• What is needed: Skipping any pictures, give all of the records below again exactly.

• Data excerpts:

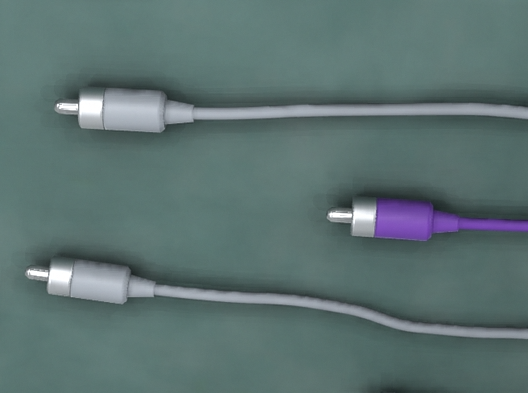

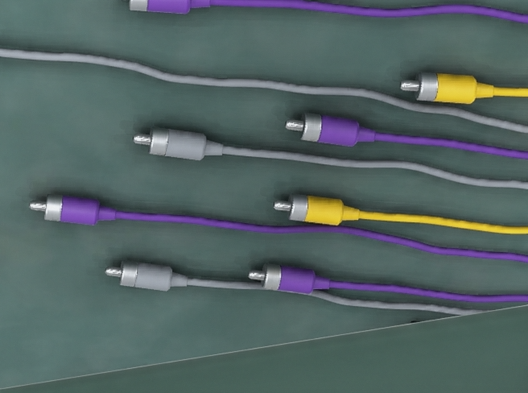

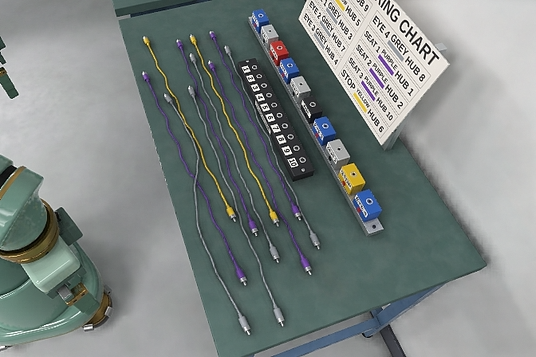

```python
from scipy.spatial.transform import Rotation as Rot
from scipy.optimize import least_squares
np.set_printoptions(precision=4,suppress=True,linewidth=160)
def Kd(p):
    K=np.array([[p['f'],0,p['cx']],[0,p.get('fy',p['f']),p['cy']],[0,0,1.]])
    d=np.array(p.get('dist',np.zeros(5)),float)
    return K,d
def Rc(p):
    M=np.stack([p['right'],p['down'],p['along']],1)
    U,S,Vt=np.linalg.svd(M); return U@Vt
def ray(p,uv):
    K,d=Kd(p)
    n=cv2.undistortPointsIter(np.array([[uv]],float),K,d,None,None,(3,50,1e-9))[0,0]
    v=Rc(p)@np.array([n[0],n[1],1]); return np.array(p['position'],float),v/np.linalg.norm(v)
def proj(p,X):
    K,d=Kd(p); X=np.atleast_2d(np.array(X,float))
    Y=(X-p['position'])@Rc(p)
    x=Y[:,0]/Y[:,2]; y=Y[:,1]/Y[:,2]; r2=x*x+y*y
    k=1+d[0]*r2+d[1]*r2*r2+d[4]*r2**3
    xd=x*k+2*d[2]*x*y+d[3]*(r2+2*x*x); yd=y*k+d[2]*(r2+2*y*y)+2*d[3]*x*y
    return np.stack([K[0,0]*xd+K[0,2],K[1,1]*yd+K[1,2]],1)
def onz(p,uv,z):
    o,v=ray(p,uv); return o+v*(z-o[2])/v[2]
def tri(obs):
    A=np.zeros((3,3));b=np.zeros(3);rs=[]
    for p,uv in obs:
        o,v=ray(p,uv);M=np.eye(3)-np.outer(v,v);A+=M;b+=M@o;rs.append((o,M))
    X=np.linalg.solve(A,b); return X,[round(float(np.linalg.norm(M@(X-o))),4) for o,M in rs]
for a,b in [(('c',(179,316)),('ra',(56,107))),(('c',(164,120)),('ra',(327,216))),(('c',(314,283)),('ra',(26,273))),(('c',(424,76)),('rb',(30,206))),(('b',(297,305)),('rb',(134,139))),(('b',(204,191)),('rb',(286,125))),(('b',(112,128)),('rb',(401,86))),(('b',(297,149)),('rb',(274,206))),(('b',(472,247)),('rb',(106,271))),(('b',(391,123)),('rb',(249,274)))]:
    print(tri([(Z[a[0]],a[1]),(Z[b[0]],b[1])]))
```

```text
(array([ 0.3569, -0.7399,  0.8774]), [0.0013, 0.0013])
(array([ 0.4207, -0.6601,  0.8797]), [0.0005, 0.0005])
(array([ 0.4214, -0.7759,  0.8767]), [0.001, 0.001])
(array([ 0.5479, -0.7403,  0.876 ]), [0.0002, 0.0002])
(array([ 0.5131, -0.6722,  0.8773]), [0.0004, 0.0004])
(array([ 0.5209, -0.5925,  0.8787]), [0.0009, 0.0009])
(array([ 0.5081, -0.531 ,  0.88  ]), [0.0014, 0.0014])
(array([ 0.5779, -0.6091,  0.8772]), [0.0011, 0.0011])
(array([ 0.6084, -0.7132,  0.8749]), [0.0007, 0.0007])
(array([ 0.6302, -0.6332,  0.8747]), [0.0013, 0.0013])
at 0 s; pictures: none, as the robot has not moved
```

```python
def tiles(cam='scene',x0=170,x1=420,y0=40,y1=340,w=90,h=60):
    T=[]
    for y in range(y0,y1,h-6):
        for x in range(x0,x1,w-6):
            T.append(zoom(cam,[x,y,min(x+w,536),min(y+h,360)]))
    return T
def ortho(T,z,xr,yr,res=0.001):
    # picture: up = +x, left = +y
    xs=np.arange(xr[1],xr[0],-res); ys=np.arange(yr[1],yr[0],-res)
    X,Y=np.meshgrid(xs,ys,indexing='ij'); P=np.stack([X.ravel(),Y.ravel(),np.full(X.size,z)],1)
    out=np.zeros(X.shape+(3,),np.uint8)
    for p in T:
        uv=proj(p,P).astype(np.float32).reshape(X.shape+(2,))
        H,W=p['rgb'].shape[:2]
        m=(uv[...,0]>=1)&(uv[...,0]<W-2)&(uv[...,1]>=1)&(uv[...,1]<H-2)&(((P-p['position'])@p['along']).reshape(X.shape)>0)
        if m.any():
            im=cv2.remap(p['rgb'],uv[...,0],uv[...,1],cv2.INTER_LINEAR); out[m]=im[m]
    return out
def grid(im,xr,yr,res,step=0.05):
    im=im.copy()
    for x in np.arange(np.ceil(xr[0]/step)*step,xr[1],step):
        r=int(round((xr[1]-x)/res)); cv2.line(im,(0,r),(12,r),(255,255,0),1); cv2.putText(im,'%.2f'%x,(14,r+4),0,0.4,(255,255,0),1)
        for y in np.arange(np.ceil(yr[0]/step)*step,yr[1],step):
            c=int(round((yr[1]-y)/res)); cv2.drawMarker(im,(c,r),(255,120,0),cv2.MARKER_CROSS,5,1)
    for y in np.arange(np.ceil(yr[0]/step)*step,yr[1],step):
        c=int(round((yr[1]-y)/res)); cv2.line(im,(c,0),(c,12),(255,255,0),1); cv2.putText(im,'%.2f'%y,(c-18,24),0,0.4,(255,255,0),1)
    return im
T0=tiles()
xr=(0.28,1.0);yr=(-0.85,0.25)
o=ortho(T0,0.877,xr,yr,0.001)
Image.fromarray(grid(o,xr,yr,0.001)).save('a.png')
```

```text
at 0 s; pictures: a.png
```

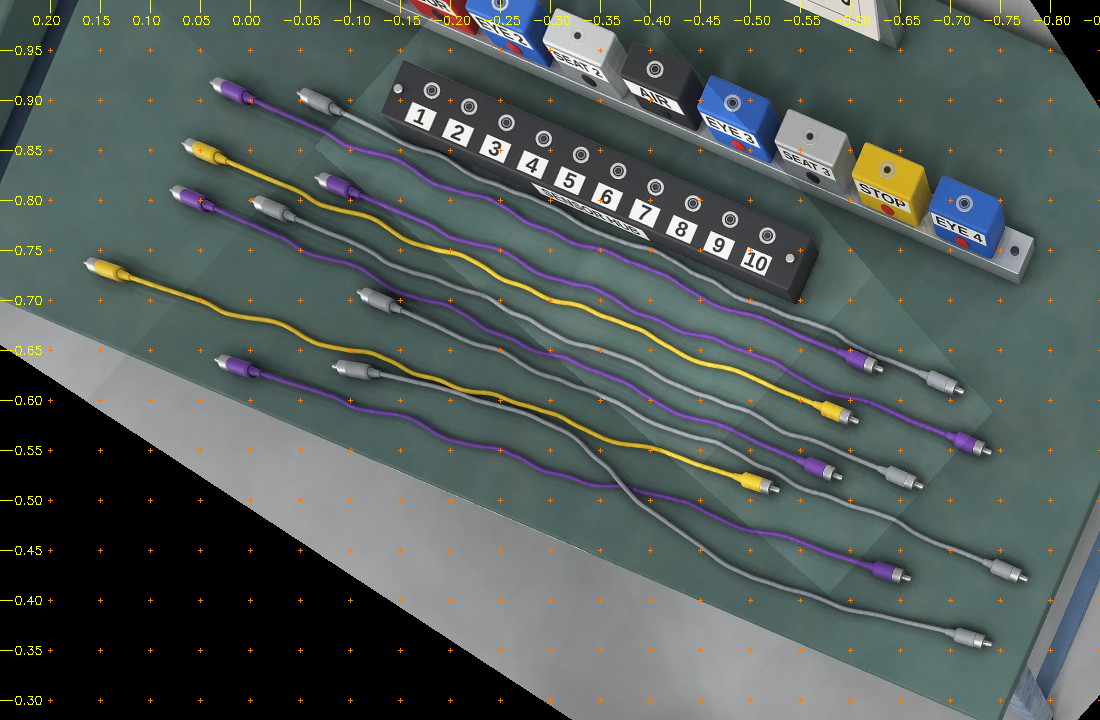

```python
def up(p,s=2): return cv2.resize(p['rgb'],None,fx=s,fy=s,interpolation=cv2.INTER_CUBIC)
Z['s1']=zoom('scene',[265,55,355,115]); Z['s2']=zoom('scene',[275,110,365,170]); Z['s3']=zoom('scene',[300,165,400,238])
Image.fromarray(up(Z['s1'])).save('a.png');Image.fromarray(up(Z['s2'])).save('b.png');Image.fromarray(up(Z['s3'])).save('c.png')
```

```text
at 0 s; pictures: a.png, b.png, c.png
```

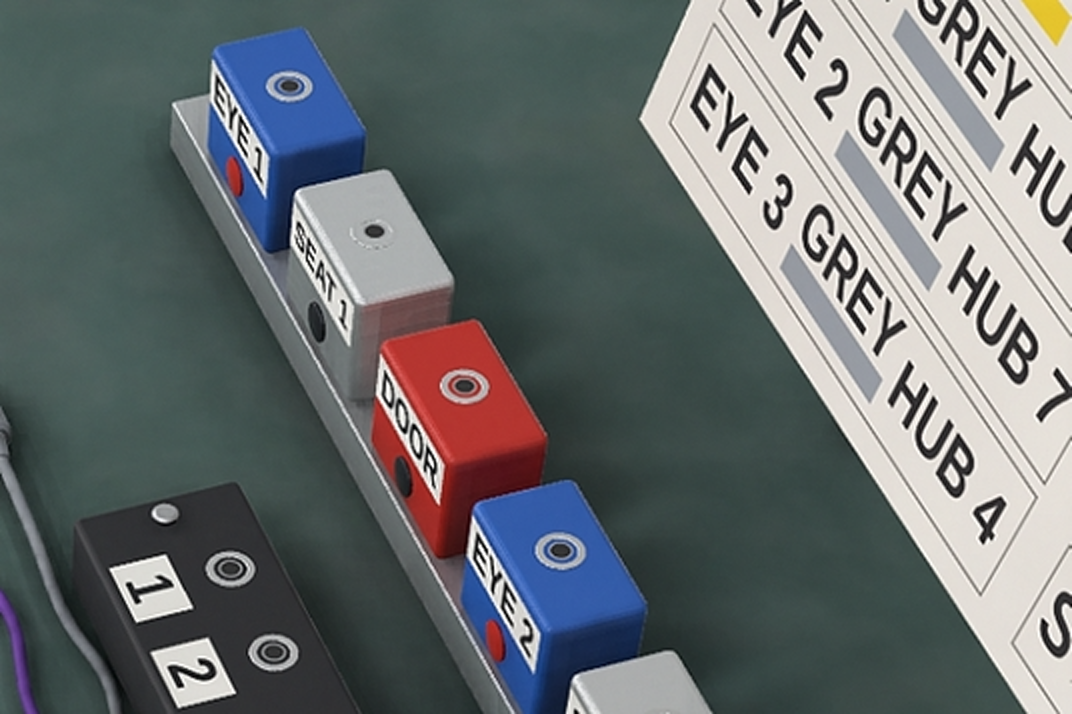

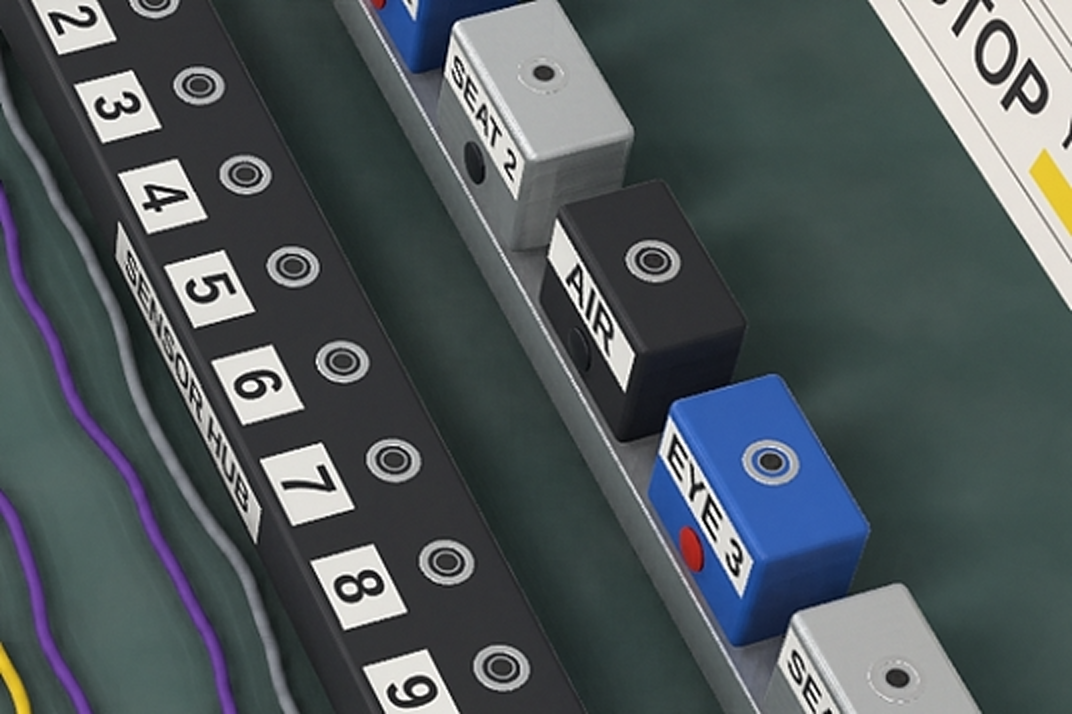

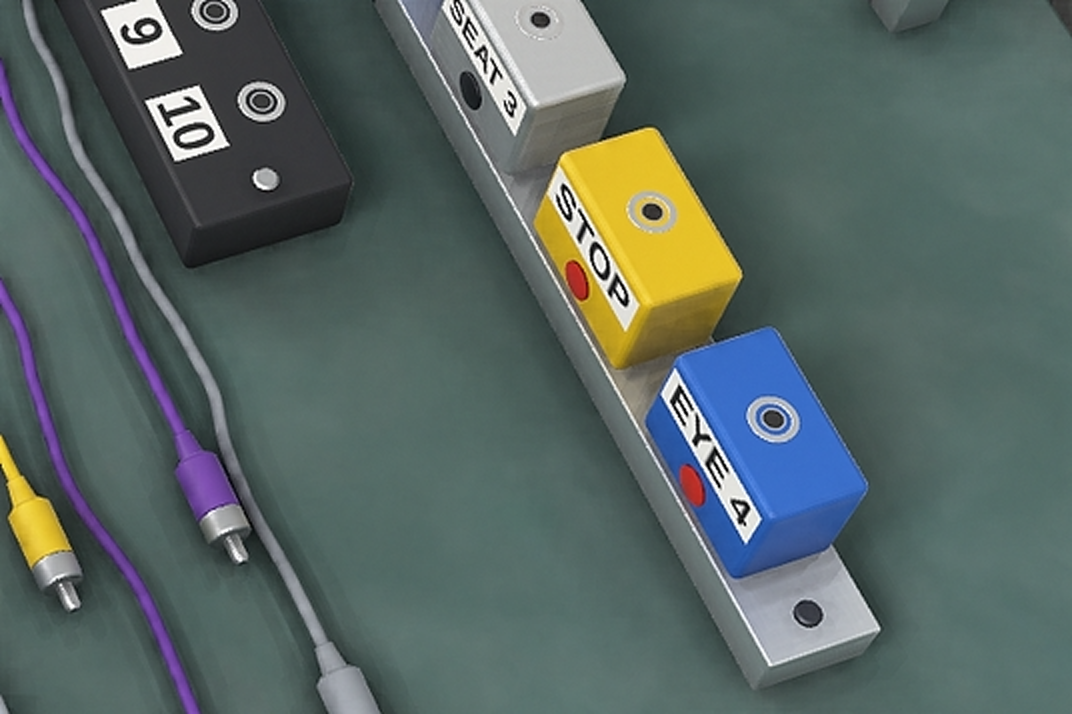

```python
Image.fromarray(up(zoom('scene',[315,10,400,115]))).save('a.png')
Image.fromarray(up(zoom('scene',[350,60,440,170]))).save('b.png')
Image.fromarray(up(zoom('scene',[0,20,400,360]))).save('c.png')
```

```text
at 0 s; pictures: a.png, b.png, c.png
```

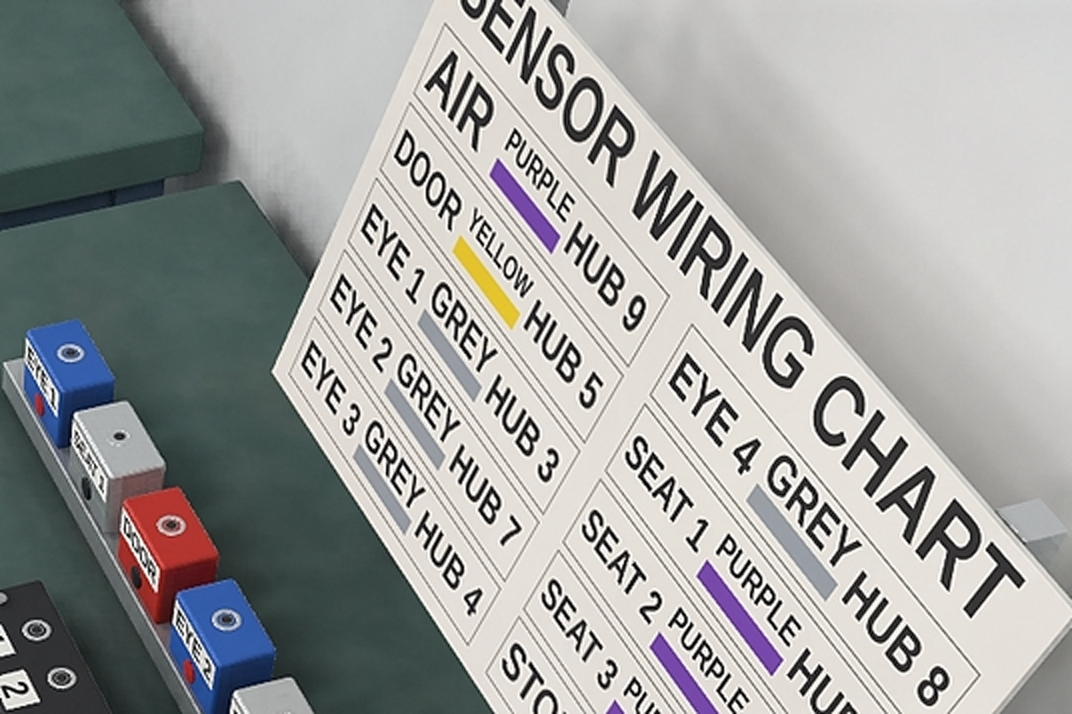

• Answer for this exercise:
```python
from scipy.spatial.transform import Rotation as Rot
from scipy.optimize import least_squares
np.set_printoptions(precision=4,suppress=True,linewidth=160)
def Kd(p):
    K=np.array([[p['f'],0,p['cx']],[0,p.get('fy',p['f']),p['cy']],[0,0,1.]])
    d=np.array(p.get('dist',np.zeros(5)),float)
    return K,d
def Rc(p):
    M=np.stack([p['right'],p['down'],p['along']],1)
    U,S,Vt=np.linalg.svd(M); return U@Vt
def ray(p,uv):
    K,d=Kd(p)
    n=cv2.undistortPointsIter(np.array([[uv]],float),K,d,None,None,(3,50,1e-9))[0,0]
    v=Rc(p)@np.array([n[0],n[1],1]); return np.array(p['position'],float),v/np.linalg.norm(v)
def proj(p,X):
    K,d=Kd(p); X=np.atleast_2d(np.array(X,float))
    Y=(X-p['position'])@Rc(p)
    x=Y[:,0]/Y[:,2]; y=Y[:,1]/Y[:,2]; r2=x*x+y*y
    k=1+d[0]*r2+d[1]*r2*r2+d[4]*r2**3
    xd=x*k+2*d[2]*x*y+d[3]*(r2+2*x*x); yd=y*k+d[2]*(r2+2*y*y)+2*d[3]*x*y
    return np.stack([K[0,0]*xd+K[0,2],K[1,1]*yd+K[1,2]],1)
def onz(p,uv,z):
    o,v=ray(p,uv); return o+v*(z-o[2])/v[2]
def tri(obs):
    A=np.zeros((3,3));b=np.zeros(3);rs=[]
    for p,uv in obs:
        o,v=ray(p,uv);M=np.eye(3)-np.outer(v,v);A+=M;b+=M@o;rs.append((o,M))
    X=np.linalg.solve(A,b); return X,[round(float(np.linalg.norm(M@(X-o))),4) for o,M in rs]
for a,b in [(('c',(179,316)),('ra',(56,107))),(('c',(164,120)),('ra',(327,216))),(('c',(314,283)),('ra',(26,273))),(('c',(424,76)),('rb',(30,206))),(('b',(297,305)),('rb',(134,139))),(('b',(204,191)),('rb',(286,125))),(('b',(112,128)),('rb',(401,86))),(('b',(297,149)),('rb',(274,206))),(('b',(472,247)),('rb',(106,271))),(('b',(391,123)),('rb',(249,274)))]:
    print(tri([(Z[a[0]],a[1]),(Z[b[0]],b[1])]))
```

```text
(array([ 0.3569, -0.7399,  0.8774]), [0.0013, 0.0013])
(array([ 0.4207, -0.6601,  0.8797]), [0.0005, 0.0005])
(array([ 0.4214, -0.7759,  0.8767]), [0.001, 0.001])
(array([ 0.5479, -0.7403,  0.876 ]), [0.0002, 0.0002])
(array([ 0.5131, -0.6722,  0.8773]), [0.0004, 0.0004])
(array([ 0.5209, -0.5925,  0.8787]), [0.0009, 0.0009])
(array([ 0.5081, -0.531 ,  0.88  ]), [0.0014, 0.0014])
(array([ 0.5779, -0.6091,  0.8772]), [0.0011, 0.0011])
(array([ 0.6084, -0.7132,  0.8749]), [0.0007, 0.0007])
(array([ 0.6302, -0.6332,  0.8747]), [0.0013, 0.0013])
at 0 s; pictures: none, as the robot has not moved
```

```python
def tiles(cam='scene',x0=170,x1=420,y0=40,y1=340,w=90,h=60):
    T=[]
    for y in range(y0,y1,h-6):
        for x in range(x0,x1,w-6):
            T.append(zoom(cam,[x,y,min(x+w,536),min(y+h,360)]))
    return T
def ortho(T,z,xr,yr,res=0.001):
    # picture: up = +x, left = +y
    xs=np.arange(xr[1],xr[0],-res); ys=np.arange(yr[1],yr[0],-res)
    X,Y=np.meshgrid(xs,ys,indexing='ij'); P=np.stack([X.ravel(),Y.ravel(),np.full(X.size,z)],1)
    out=np.zeros(X.shape+(3,),np.uint8)
    for p in T:
        uv=proj(p,P).astype(np.float32).reshape(X.shape+(2,))
        H,W=p['rgb'].shape[:2]
        m=(uv[...,0]>=1)&(uv[...,0]<W-2)&(uv[...,1]>=1)&(uv[...,1]<H-2)&(((P-p['position'])@p['along']).reshape(X.shape)>0)
        if m.any():
            im=cv2.remap(p['rgb'],uv[...,0],uv[...,1],cv2.INTER_LINEAR); out[m]=im[m]
    return out
def grid(im,xr,yr,res,step=0.05):
    im=im.copy()
    for x in np.arange(np.ceil(xr[0]/step)*step,xr[1],step):
        r=int(round((xr[1]-x)/res)); cv2.line(im,(0,r),(12,r),(255,255,0),1); cv2.putText(im,'%.2f'%x,(14,r+4),0,0.4,(255,255,0),1)
        for y in np.arange(np.ceil(yr[0]/step)*step,yr[1],step):
            c=int(round((yr[1]-y)/res)); cv2.drawMarker(im,(c,r),(255,120,0),cv2.MARKER_CROSS,5,1)
    for y in np.arange(np.ceil(yr[0]/step)*step,yr[1],step):
        c=int(round((yr[1]-y)/res)); cv2.line(im,(c,0),(c,12),(255,255,0),1); cv2.putText(im,'%.2f'%y,(c-18,24),0,0.4,(255,255,0),1)
    return im
T0=tiles()
xr=(0.28,1.0);yr=(-0.85,0.25)
o=ortho(T0,0.877,xr,yr,0.001)
Image.fromarray(grid(o,xr,yr,0.001)).save('a.png')
```

```text
at 0 s; pictures: a.png
```


```python
def up(p,s=2): return cv2.resize(p['rgb'],None,fx=s,fy=s,interpolation=cv2.INTER_CUBIC)
Z['s1']=zoom('scene',[265,55,355,115]); Z['s2']=zoom('scene',[275,110,365,170]); Z['s3']=zoom('scene',[300,165,400,238])
Image.fromarray(up(Z['s1'])).save('a.png');Image.fromarray(up(Z['s2'])).save('b.png');Image.fromarray(up(Z['s3'])).save('c.png')
```

```text
at 0 s; pictures: a.png, b.png, c.png
```




```python
Image.fromarray(up(zoom('scene',[315,10,400,115]))).save('a.png')
Image.fromarray(up(zoom('scene',[350,60,440,170]))).save('b.png')
Image.fromarray(up(zoom('scene',[0,20,400,360]))).save('c.png')
```

```text
at 0 s; pictures: a.png, b.png, c.png
```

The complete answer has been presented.